Department of Biochemistry, Brigham Young University , 701 East University Parkway, BNSN C100, Provo, Utah 84602, United States.
J Proteome Res. 2013 Dec 6;12(12):5742-9. doi: 10.1021/pr400727e. Epub 2013 Oct 3.
The most important step in any quantitative proteomic pipeline is feature detection (aka peak picking). However, generating quality hand-annotated data sets to validate the algorithms, especially for lower abundance peaks, is nearly impossible. An alternative for creating gold standard data is to simulate it with features closely mimicking real data. We present Mspire-Simulator, a free, open-source shotgun proteomic simulator that goes beyond previous simulation attempts by generating LC-MS features with realistic m/z and intensity variance along with other noise components. It also includes machine-learned models for retention time and peak intensity prediction and a genetic algorithm to custom fit model parameters for experimental data sets. We show that these methods are applicable to data from three different mass spectrometers, including two fundamentally different types, and show visually and analytically that simulated peaks are nearly indistinguishable from actual data. Researchers can use simulated data to rigorously test quantitation software, and proteomic researchers may benefit from overlaying simulated data on actual data sets.

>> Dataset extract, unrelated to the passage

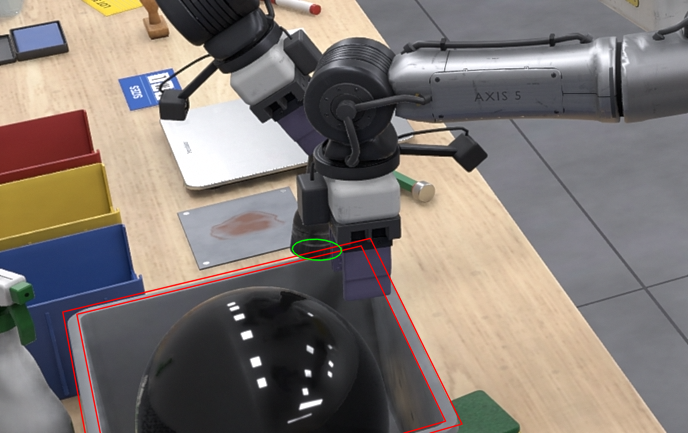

在任何定量蛋白质组学管道中,最重要的步骤是特征检测(又名峰提取)。然而,生成质量可手动注释的数据集来验证算法,特别是对于较低丰度的峰,几乎是不可能的。创建黄金标准数据的另一种方法是使用与真实数据非常相似的特征来模拟它。我们介绍了 Mspire-Simulator,这是一个免费的、开源的 shotgun 蛋白质组学模拟器,它通过生成具有真实 m/z 和强度变化以及其他噪声成分的 LC-MS 特征,超越了之前的模拟尝试。它还包括用于保留时间和峰强度预测的机器学习模型,以及用于根据实验数据集自定义拟合模型参数的遗传算法。我们表明,这些方法适用于来自三种不同质谱仪的数据,包括两种完全不同类型的质谱仪,并通过视觉和分析表明,模拟的峰与实际数据几乎无法区分。研究人员可以使用模拟数据来严格测试定量软件,蛋白质组学研究人员可能会受益于将模拟数据叠加在实际数据集上。